Mari kita bandingkan dengan lembaga otoritas pemangku kebijakan atau hukum lainnya yang ada di Indonesia saat ini selain KPK, ada golongan wakil rakyat yang dengan jelas-jelas tindakan dan kebijakannya tidak merepresentasikan rakyat itu sendiri atau lembaga penegak hukum resmi milik negara yang justru kehilangan wibawa di mata masyarakat oleh perilakunya sendiri. Jadi siap melayani?melayani siapa?. Kepercayaan masyarakat yang seolah dengan sengaja dikikis oleh mereka sendiri.
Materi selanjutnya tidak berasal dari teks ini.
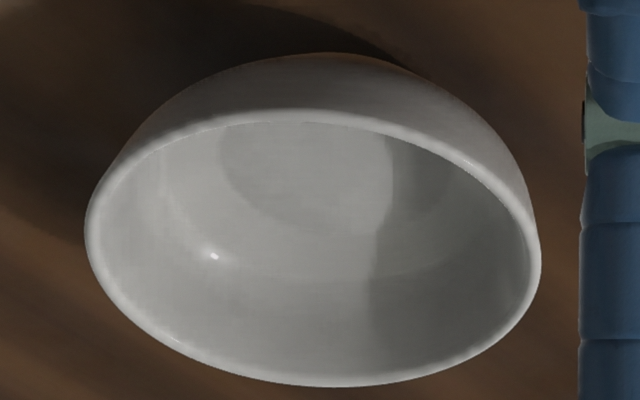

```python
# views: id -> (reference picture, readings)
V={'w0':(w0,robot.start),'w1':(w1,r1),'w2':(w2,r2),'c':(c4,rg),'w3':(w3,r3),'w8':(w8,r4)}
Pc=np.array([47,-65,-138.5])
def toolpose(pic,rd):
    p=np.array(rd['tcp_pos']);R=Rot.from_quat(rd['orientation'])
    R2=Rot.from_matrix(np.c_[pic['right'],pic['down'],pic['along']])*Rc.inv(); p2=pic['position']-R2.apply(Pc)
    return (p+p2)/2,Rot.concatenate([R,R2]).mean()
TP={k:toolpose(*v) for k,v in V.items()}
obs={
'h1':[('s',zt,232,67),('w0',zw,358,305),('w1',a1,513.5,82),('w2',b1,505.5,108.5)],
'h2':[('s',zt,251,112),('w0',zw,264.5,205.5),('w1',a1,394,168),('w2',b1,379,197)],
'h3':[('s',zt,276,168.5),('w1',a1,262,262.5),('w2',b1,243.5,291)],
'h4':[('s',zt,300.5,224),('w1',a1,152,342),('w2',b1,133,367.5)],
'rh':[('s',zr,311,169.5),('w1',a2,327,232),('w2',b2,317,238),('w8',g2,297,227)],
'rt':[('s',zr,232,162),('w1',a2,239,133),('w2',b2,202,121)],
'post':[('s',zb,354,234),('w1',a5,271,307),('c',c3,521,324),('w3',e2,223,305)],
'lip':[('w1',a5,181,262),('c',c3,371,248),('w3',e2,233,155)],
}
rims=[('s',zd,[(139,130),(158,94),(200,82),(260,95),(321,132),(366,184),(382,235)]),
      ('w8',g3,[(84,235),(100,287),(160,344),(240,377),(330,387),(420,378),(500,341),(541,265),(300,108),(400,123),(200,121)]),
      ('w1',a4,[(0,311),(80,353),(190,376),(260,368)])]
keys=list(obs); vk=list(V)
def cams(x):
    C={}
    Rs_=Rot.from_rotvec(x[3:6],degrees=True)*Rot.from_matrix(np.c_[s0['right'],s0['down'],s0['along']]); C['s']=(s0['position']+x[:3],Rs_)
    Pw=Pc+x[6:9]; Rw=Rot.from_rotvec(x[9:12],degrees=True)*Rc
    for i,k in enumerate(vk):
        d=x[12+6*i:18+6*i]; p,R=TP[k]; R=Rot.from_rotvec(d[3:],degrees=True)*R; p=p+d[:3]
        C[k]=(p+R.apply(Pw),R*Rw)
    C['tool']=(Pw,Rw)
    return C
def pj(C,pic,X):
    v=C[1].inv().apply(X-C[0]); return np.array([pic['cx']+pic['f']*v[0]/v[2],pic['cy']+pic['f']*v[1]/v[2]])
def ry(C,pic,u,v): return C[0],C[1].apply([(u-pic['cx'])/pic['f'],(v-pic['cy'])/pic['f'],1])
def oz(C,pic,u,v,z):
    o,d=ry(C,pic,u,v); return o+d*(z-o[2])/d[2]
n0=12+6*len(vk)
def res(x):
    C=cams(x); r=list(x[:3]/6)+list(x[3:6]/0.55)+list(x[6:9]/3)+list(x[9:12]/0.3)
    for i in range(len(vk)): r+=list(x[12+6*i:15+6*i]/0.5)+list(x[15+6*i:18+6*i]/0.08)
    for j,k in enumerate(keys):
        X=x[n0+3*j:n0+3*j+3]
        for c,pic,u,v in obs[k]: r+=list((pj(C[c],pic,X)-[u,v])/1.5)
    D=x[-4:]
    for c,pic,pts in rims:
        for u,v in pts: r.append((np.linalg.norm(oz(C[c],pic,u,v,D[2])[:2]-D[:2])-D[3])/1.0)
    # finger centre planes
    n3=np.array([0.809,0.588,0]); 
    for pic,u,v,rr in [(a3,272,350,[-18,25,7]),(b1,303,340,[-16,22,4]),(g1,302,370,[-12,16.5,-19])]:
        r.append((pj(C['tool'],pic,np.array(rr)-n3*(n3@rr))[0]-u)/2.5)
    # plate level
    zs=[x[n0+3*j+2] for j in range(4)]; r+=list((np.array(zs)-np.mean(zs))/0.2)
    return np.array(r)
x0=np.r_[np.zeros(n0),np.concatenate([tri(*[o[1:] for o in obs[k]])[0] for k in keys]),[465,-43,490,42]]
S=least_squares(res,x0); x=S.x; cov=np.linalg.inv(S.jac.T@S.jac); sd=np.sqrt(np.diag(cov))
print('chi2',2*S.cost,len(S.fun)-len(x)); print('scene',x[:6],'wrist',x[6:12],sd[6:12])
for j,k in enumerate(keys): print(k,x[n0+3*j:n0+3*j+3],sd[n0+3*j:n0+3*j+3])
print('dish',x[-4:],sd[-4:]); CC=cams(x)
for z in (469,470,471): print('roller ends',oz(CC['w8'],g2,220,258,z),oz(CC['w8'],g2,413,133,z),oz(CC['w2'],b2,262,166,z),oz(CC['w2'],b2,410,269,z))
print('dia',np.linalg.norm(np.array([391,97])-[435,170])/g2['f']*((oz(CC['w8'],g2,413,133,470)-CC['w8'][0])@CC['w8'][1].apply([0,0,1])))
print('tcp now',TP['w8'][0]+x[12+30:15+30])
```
Berbicara tentang KPK menurut saya secara penindakan sejauh ini, KPK mungkin satu satunya lembaga yang mempunyai kredibilitas sebagai pemberantasan korupsi. Belum sempurna memang dan masih memerlukan upaya upaya penguatan baik secara kelembagaan maupun secara penegakan. Tapi sejalan dengan waktu saya yakin upaya-upaya ini pada akhirnya akan mampu berjalan dengan baik.
Menjadi penerus antasari azhar atau Abraham samad, orang orang luar biasa dan pemberani mengharuskan saya menjadi orang yang berani sekalipun itu adalah ancaman nyawa ataupun bentuk ancaman lainnya. Bangsa kita terlalu banyak kehilangan orang orang benar dengan cara tidak wajar tapi memang seperti itulah orang benar di indonesia mati atau hilang. mati atau hilang ketika ia membela keadilan dan kepentingan masyarakat.
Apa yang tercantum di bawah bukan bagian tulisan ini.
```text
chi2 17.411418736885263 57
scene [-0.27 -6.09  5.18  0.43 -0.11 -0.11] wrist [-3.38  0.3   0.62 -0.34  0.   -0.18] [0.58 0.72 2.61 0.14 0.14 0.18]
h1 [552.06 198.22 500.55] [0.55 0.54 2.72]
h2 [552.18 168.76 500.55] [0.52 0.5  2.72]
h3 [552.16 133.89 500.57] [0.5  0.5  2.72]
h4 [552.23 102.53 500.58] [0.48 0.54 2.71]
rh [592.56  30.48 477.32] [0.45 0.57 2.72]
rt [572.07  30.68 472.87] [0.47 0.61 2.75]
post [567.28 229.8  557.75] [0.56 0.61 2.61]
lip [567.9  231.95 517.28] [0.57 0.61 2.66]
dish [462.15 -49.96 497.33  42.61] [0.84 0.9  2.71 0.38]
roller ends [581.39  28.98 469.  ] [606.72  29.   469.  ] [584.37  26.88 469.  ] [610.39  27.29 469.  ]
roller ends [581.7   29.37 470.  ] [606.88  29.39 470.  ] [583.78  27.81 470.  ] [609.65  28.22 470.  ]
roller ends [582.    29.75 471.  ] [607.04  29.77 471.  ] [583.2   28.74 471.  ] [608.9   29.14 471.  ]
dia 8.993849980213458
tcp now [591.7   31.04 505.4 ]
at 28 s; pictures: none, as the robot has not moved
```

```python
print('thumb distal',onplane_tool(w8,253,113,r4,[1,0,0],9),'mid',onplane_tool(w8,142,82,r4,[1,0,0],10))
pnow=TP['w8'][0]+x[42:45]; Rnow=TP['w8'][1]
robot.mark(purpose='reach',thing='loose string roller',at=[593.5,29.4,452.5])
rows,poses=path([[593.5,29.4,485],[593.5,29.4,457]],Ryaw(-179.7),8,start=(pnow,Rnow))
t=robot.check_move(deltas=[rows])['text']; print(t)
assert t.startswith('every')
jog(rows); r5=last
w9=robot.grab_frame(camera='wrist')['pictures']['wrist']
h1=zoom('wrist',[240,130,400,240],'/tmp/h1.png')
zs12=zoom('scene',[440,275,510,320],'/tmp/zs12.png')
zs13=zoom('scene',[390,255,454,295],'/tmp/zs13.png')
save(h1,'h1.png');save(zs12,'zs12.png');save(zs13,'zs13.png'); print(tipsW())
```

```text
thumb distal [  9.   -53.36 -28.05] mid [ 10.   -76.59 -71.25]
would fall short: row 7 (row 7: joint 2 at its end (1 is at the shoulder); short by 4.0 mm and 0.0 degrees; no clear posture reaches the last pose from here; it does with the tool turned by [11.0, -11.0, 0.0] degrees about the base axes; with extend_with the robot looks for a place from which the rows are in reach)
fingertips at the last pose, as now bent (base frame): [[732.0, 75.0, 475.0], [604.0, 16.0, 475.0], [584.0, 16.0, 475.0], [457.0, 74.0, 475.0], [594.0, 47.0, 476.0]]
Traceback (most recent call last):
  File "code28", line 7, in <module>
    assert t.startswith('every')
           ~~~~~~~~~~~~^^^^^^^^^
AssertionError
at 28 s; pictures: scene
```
Tapi ya sudahlah rasa-rasanya cara Lenin-pun terlalu mustahil untuk kita lakukan di negara hukum seperti Indonesia, negara hukum yang selalu tidak pernah adil pada yang benar dan selalu berpihak pada yang punya uang dan mensuap atau cara-cara chaos yang juga belum tentu mampu mengubah bangsa kita, rasa-rasa yang terasa sangat absurd.
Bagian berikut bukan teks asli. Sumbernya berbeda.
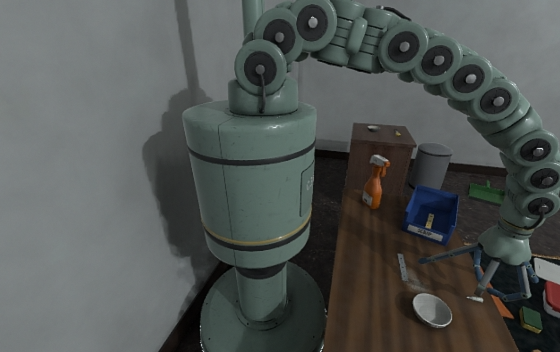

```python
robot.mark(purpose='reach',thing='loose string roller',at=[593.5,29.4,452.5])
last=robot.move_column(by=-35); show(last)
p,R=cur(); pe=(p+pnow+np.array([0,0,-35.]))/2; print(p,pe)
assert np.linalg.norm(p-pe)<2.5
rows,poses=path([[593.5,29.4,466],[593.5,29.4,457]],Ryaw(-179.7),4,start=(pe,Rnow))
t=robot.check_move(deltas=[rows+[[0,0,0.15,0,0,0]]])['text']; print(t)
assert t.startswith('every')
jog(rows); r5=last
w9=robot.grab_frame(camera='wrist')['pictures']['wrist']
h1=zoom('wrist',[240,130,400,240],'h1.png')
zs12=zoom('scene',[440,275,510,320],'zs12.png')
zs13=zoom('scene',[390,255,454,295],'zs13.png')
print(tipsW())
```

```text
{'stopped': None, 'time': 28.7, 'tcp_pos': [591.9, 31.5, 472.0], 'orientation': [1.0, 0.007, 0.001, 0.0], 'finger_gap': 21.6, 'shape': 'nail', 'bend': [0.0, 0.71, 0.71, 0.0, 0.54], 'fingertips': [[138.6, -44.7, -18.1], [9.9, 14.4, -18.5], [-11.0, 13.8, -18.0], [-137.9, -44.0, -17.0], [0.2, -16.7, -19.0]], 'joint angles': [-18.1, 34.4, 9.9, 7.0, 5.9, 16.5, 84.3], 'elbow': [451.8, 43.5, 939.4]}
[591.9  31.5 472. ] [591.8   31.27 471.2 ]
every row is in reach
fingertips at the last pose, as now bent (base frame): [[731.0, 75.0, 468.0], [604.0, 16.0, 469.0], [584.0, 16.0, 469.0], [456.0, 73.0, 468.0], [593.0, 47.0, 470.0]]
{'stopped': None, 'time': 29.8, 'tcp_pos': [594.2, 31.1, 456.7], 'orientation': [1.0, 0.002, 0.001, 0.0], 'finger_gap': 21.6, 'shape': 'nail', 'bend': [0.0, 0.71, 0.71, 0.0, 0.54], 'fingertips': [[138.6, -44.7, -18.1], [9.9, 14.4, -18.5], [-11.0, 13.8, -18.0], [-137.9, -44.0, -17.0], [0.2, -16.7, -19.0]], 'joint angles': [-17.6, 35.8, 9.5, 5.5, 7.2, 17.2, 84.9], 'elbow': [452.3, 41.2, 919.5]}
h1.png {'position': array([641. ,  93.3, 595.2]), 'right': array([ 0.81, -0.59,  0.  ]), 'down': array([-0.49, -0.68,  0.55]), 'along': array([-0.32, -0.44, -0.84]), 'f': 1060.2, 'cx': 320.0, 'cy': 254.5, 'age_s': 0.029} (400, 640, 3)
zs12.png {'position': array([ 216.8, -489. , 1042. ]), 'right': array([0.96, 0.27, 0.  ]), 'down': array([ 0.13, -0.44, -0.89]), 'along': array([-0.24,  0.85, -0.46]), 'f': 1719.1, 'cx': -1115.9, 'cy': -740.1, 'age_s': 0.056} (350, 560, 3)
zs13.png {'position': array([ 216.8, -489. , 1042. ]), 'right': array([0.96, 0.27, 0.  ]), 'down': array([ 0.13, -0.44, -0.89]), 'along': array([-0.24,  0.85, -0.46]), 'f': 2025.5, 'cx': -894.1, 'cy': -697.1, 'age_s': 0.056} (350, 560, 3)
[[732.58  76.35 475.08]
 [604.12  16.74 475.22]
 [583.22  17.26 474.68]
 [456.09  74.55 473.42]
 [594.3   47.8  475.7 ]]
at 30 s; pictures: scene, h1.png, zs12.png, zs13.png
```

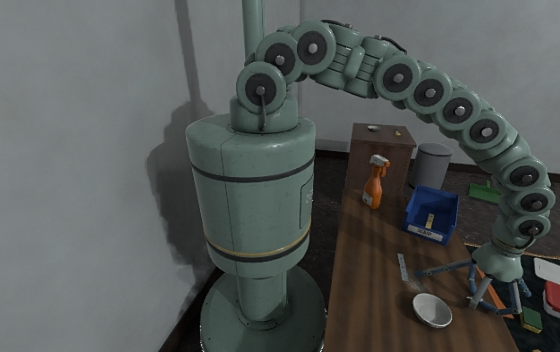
Tapi rasa-rasanya ada hal yang mungkin bisa kita lakukan selain dari upaya penindakan adalah bagaimana proses pendidikan menjadi salah satu jawaban yang terasa “menyejukan” bagi berbagai upaya dalam pencegahan korupsi. Dalam sebuah buku yang saya baca, ada sebuah kisah yang menarik dari apa yang penulis tulis dalam halaman pendahuluannya, berikut petikannya:
“ketika itu tahun 1990-an diadakan seminar BUMN yang mendatangkan seorang ahli yang berkebangsaan Korea. Dia mengatakan bahwa bangsa mereka begitu takjub ketika Indonesia menjadi tuan rumah Asian Games pada tahun 1962, sedangkan saat itu bangsa mereka masih berada dalam ketertinggalan. Tapi ketika berselang 30 tahun ternyata semuanya sudah berubah, bahkan dia menilai bahwa Indonesia menjadi begitu jauh tertinggal dengan bangsanya saat itu dan dia mengatakan bahwa ada tiga kekurangan dalam pembangunan Indonesia, yaitu yang pertama pendidikan, yang kedua pendidikan dan yang ketiga pendidikan”
Dalam kurun waktu setengah abad bangsa kita terlalu berkutat pada pembangunan industrial ekonomi dan melupakan aspek pendidikan yang merupakan dua hal yang seharusnya berjalan secara berbarengan.  Yang salah adalah ternyata dampak dari pembangunan industrial ekonomi ini ternyata menjadikan arah pendidikan dari sekolah adalah mencetak lulusan yang berkompetensi sesuai dengan kebutuhan industri ekonomi dan tidak mementingkan aspek-aspek lain seperti halnya karakter kejujuran dan tanggung jawab. Sehingga tidak perlu heran tindakan korupsi ini tidak dilakukan oleh orang-orang berkerah biru akan tetapi orang-orang berkerah putih, berpakaian rapih, berparfum, atau berjabatan tinggi, bergajih diatas 20 hingga 50 juta perbulan tapi tetap serakah pada uang rakyat.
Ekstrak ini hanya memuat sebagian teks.